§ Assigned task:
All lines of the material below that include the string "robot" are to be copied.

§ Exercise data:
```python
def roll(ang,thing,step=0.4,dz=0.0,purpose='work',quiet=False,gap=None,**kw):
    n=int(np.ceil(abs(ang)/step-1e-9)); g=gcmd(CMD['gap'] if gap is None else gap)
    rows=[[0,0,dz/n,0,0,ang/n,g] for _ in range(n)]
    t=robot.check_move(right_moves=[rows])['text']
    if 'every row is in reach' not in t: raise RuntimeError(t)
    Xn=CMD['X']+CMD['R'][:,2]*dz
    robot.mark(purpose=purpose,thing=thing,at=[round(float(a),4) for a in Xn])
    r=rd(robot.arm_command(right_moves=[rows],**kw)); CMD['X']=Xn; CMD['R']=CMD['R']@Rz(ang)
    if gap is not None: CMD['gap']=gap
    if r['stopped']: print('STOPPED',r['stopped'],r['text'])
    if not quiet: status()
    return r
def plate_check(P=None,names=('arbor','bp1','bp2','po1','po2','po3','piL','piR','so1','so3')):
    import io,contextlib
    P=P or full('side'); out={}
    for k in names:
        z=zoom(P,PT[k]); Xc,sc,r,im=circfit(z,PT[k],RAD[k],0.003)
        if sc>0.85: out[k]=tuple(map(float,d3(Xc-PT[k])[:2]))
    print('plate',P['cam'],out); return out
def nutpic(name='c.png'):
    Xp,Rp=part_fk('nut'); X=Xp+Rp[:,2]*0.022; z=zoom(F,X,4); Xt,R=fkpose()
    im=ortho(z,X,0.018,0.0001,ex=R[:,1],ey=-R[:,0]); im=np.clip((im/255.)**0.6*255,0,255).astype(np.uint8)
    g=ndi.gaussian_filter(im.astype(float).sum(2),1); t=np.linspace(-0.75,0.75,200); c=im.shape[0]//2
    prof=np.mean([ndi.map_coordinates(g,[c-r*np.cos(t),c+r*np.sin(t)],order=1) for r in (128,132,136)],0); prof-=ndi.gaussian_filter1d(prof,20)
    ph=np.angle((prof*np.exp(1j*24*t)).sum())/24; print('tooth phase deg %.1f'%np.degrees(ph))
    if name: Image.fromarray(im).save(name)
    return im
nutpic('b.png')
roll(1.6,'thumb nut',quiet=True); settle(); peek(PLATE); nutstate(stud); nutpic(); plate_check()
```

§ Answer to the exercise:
    t=robot.check_move(right_moves=[rows])['text']
    robot.mark(purpose=purpose,thing=thing,at=[round(float(a),4) for a in Xn])
    r=rd(robot.arm_command(right_moves=[rows],**kw)); CMD['X']=Xn; CMD['R']=CMD['R']@Rz(ang)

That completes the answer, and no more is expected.